Kirchner party trounced in mid-term elections

Reversal for Argentina’s ruling party reflects dissatisfaction over economy, rising crime and corruption

Sergio Massa, mayor of Buenos Aires’s Tigre, with his wife Malena and children  Milagros and Tomas,  after the resuts  in the Argentinian midterm election. Photograph: Enrique Marcarian/Reuters

Sergio Massa, mayor of Buenos Aires’s Tigre, with his wife Malena and children Milagros and Tomas, after the resuts in the Argentinian midterm election.
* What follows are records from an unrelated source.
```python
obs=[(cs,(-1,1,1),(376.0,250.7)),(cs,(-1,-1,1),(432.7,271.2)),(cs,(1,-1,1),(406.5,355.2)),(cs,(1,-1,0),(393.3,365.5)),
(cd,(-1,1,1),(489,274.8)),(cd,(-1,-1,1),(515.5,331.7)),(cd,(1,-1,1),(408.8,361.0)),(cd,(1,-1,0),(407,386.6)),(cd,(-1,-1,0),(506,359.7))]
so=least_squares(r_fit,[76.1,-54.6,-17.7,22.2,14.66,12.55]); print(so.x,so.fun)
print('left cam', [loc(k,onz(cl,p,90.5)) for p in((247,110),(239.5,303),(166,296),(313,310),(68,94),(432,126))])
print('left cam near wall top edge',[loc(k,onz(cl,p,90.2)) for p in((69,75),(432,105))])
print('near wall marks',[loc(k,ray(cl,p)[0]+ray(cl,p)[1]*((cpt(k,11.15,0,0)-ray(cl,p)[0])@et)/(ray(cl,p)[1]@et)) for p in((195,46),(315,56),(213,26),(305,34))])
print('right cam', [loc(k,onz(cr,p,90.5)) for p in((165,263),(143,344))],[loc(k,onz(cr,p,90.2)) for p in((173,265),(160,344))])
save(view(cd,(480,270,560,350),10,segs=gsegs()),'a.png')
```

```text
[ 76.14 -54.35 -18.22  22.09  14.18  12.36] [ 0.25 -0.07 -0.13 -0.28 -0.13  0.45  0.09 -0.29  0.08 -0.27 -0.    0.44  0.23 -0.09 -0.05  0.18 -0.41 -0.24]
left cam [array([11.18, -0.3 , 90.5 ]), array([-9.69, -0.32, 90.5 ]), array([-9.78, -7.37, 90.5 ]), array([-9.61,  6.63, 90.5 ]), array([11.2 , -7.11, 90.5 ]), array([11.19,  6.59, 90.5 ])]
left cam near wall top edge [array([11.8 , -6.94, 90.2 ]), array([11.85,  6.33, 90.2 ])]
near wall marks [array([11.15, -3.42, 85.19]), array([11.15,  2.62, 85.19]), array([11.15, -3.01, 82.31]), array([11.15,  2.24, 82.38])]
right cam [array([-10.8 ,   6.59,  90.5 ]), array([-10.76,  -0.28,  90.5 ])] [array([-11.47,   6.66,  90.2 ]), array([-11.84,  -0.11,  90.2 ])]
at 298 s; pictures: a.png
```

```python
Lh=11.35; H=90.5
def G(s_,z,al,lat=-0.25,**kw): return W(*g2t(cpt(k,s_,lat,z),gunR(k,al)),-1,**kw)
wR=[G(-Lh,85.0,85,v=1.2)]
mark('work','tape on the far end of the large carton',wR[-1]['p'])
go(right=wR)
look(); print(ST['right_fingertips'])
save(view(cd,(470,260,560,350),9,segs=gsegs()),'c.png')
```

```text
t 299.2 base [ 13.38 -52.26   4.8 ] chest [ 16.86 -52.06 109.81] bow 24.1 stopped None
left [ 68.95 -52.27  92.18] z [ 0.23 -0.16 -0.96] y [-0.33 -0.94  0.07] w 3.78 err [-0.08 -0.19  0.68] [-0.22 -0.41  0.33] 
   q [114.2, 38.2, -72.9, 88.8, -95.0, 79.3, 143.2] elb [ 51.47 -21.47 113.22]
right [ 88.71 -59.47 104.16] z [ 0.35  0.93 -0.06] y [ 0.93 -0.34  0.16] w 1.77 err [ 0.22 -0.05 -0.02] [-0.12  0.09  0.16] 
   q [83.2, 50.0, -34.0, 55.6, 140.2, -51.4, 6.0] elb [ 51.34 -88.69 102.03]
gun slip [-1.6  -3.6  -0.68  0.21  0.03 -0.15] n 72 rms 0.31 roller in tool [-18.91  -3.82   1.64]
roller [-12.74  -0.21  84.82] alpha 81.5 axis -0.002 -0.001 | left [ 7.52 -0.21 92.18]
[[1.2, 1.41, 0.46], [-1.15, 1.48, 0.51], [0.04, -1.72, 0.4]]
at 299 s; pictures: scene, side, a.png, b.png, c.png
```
Photograph: Enrique Marcarian/Reuters

 


Cristina Fernández de Kirchner suffered the worst electoral defeat of her presidency of Argentina yesterday when her ruling faction of the populist Peronist movement was trounced in midterm congressional elections.

Candidates supported by Ms Kirchner won just 28 per cent of the vote to elect half of the lower house of congress and a third of the senate, losing out to rival Peronists as well as to opposition parties from the right and left.

In the country’s most populous electoral districts, the ruling group was comfortably beaten, ending up in third place in the capital Buenos Aires and the provinces of Córdoba and Santa Fe.

The reversal reflects growing national dissatisfaction at economic mismanagement, rising crime and mounting evidence of rampant corruption among the country’s ruling circle.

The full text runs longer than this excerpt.